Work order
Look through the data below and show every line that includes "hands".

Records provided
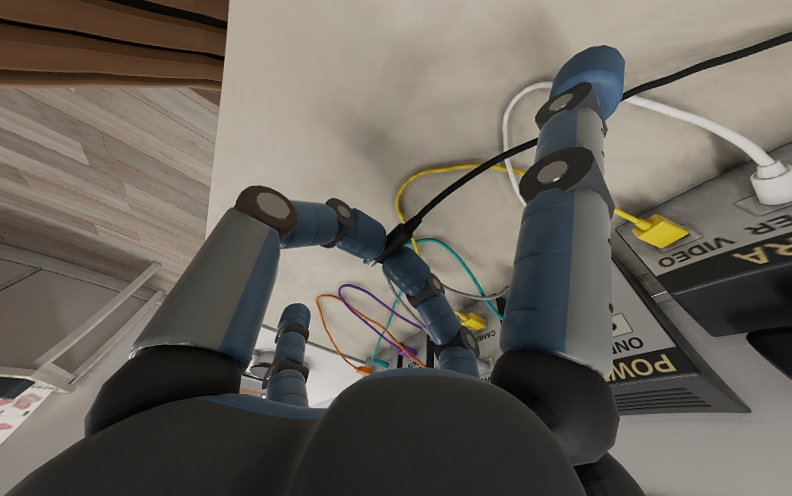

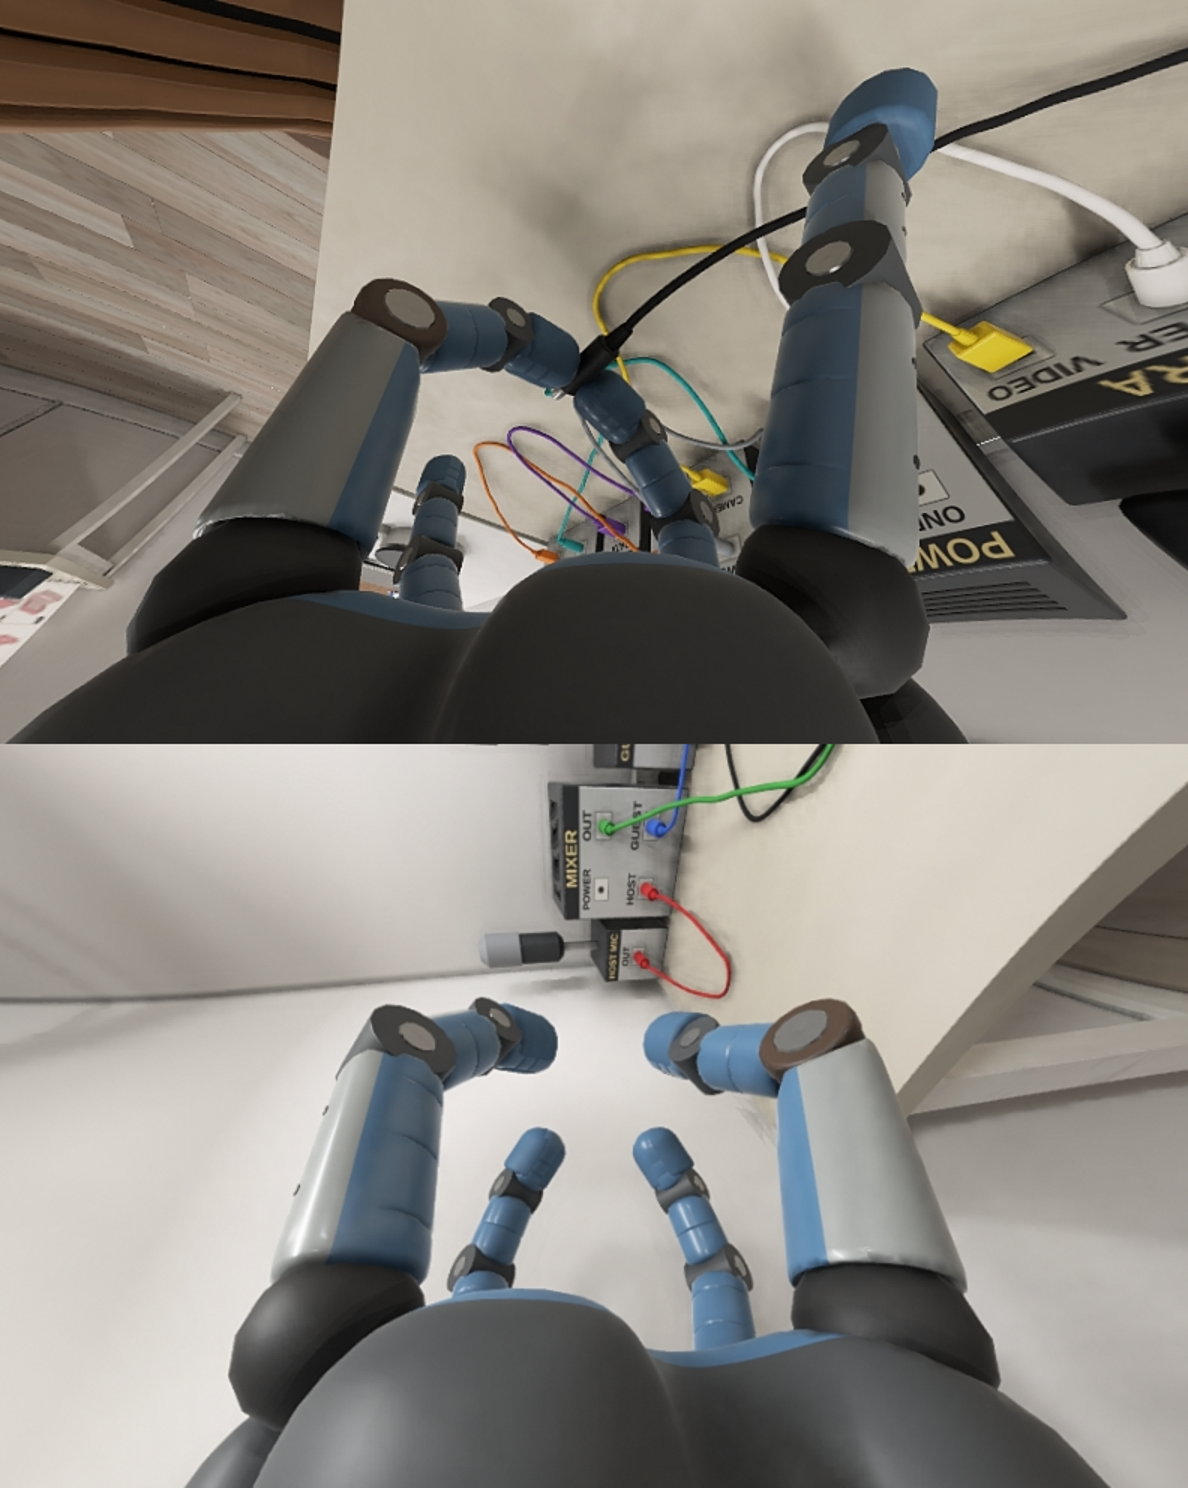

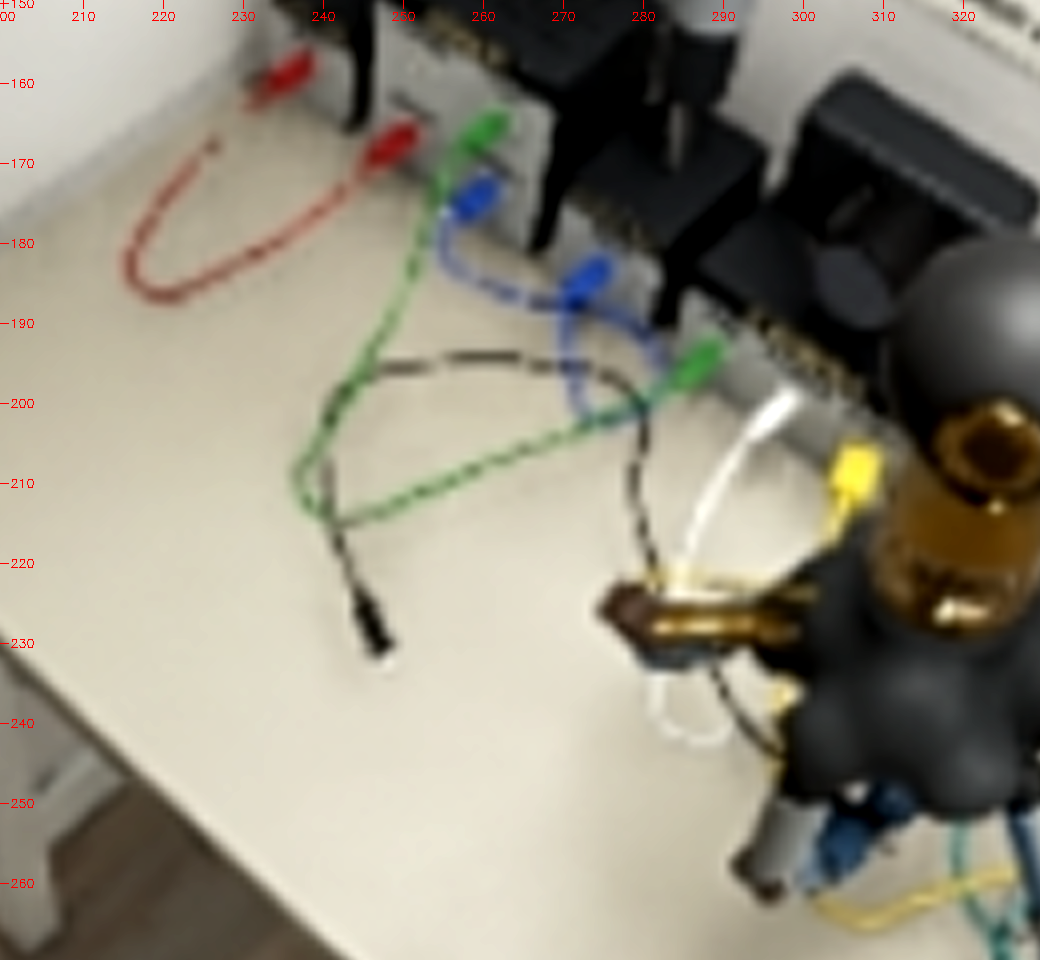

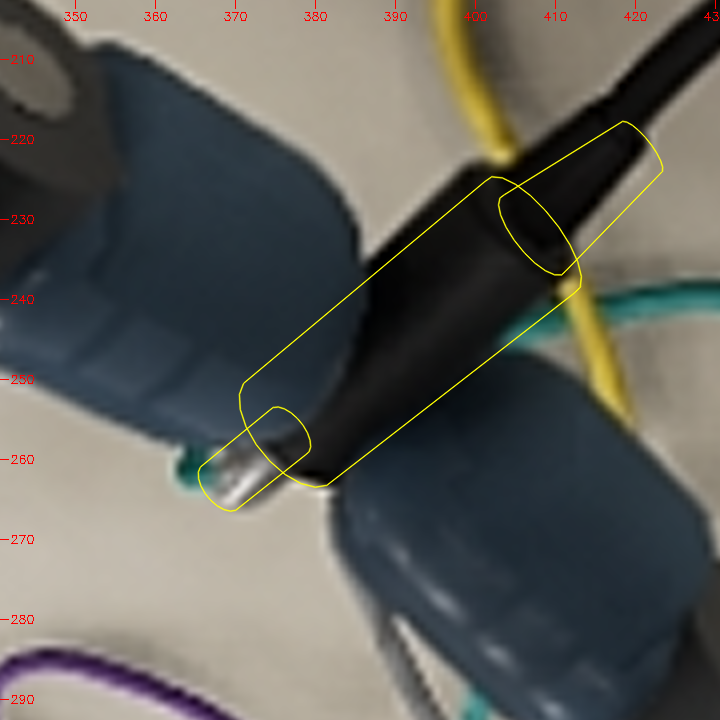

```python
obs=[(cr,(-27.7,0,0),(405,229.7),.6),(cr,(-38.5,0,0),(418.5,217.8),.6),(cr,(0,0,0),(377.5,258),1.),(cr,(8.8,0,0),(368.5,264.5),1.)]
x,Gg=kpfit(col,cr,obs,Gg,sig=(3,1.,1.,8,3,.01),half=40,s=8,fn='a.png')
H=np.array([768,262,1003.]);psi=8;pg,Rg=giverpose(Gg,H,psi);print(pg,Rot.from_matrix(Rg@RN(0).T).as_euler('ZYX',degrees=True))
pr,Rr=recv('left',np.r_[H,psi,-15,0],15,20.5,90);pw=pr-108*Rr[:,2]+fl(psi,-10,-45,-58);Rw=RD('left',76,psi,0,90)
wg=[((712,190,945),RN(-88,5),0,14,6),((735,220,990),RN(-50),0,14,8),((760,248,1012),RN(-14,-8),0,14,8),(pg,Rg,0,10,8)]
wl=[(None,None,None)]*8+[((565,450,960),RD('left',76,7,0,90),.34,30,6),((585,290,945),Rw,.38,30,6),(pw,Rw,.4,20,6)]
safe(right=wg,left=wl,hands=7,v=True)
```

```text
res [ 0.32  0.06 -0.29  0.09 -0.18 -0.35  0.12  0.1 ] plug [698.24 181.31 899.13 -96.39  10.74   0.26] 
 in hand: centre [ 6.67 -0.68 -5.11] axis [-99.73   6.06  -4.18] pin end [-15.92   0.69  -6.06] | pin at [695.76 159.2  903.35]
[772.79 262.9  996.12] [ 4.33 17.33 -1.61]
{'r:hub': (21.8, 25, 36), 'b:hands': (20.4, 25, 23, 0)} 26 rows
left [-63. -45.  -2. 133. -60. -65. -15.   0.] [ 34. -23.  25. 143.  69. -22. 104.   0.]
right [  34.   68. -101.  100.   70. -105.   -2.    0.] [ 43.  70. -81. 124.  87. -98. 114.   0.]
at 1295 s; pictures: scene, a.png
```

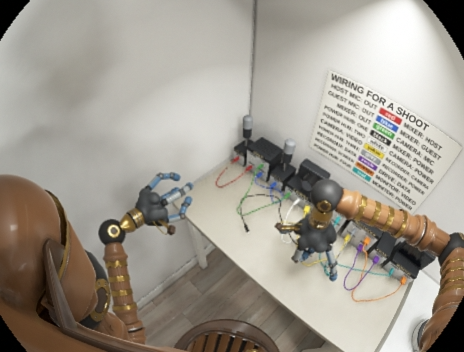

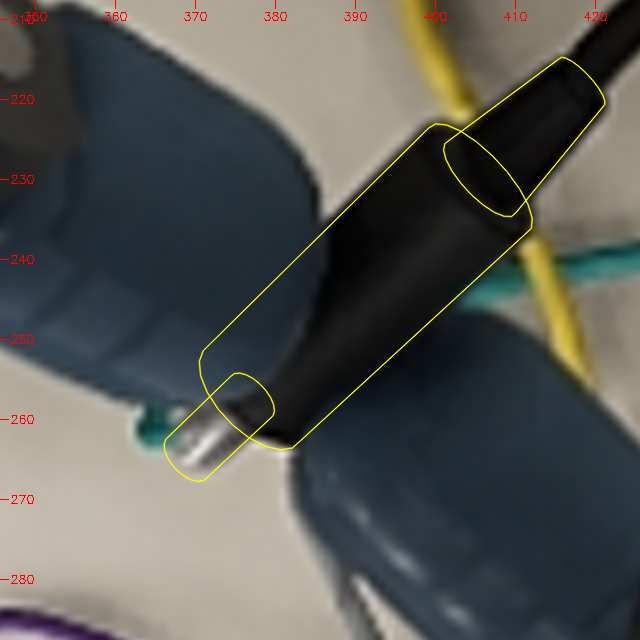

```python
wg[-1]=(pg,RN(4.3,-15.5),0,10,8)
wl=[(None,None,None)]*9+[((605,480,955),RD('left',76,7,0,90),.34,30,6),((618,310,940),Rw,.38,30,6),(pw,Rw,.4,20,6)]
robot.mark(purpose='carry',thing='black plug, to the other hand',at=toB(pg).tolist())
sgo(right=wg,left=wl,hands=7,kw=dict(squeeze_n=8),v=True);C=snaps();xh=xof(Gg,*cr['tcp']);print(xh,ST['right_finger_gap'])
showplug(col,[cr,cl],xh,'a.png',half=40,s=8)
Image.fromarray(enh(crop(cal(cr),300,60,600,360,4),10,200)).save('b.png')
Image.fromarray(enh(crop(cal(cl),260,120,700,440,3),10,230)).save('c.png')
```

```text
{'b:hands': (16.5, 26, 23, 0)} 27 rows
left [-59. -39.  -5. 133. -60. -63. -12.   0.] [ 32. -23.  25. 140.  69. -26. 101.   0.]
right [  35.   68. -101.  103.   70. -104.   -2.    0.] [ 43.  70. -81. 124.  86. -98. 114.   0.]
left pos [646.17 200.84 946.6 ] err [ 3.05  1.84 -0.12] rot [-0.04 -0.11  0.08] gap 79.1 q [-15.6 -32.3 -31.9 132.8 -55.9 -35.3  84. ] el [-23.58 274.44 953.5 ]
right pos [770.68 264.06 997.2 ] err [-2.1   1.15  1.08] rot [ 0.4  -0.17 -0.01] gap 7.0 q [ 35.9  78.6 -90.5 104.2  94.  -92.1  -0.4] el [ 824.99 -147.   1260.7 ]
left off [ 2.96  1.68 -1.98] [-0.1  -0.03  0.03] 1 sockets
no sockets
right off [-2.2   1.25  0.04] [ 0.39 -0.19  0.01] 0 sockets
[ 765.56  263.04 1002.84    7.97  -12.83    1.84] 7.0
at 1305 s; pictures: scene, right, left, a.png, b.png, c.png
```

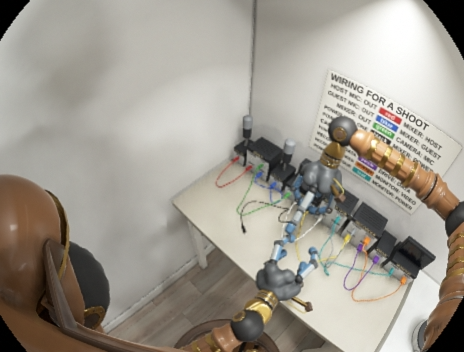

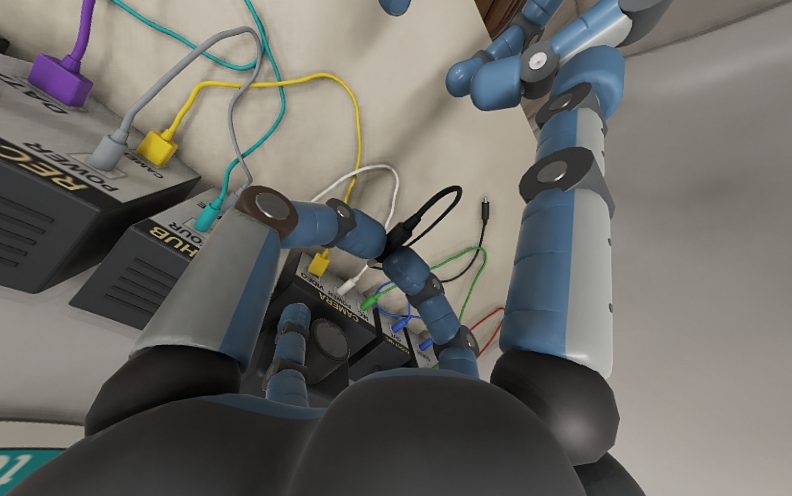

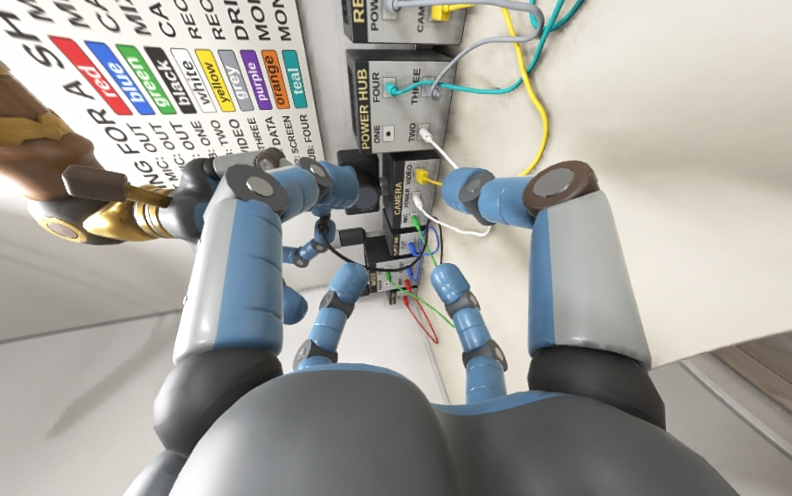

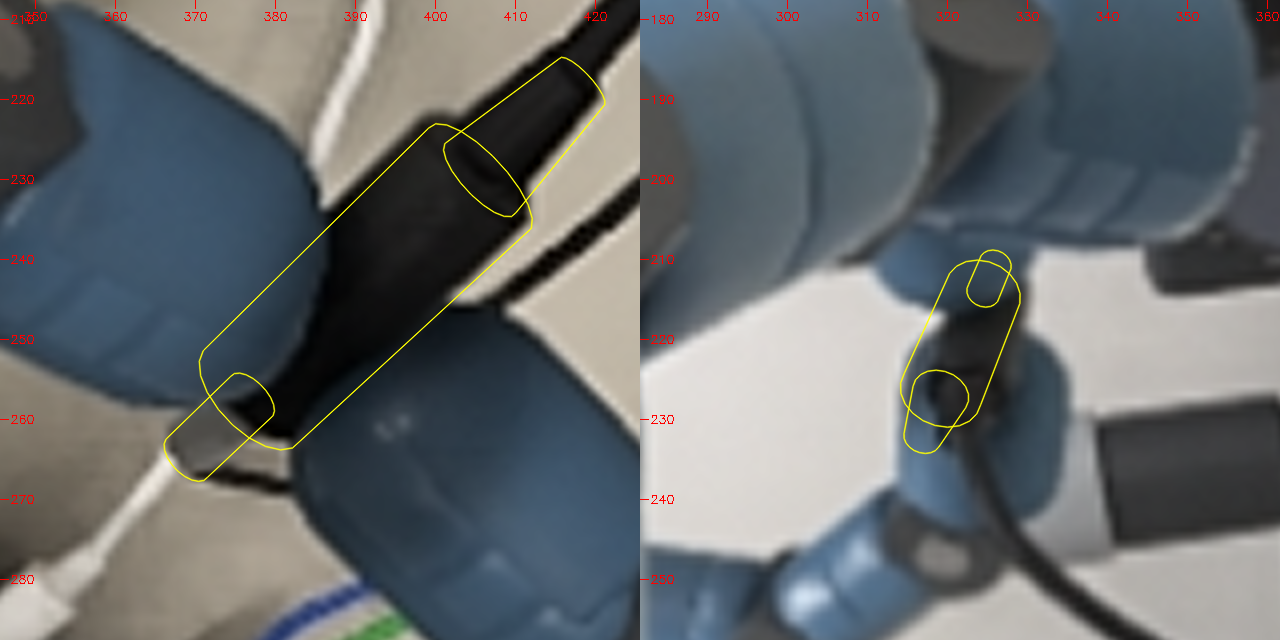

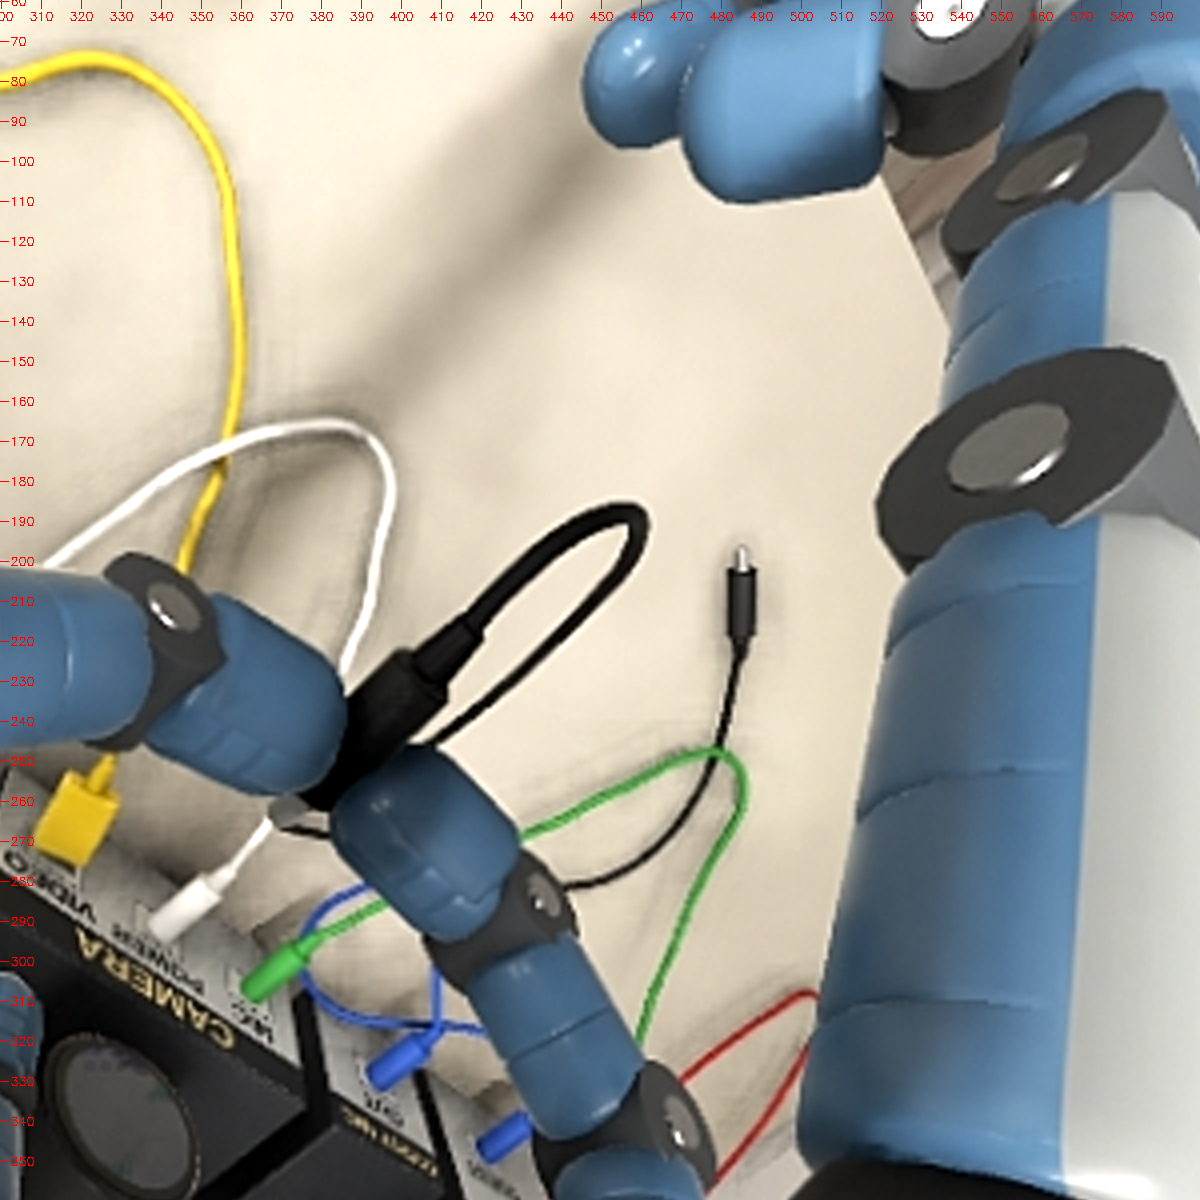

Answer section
safe(right=wg,left=wl,hands=7,v=True)
{'r:hub': (21.8, 25, 36), 'b:hands': (20.4, 25, 23, 0)} 26 rows
sgo(right=wg,left=wl,hands=7,kw=dict(squeeze_n=8),v=True);C=snaps();xh=xof(Gg,*cr['tcp']);print(xh,ST['right_finger_gap'])
{'b:hands': (16.5, 26, 23, 0)} 27 rows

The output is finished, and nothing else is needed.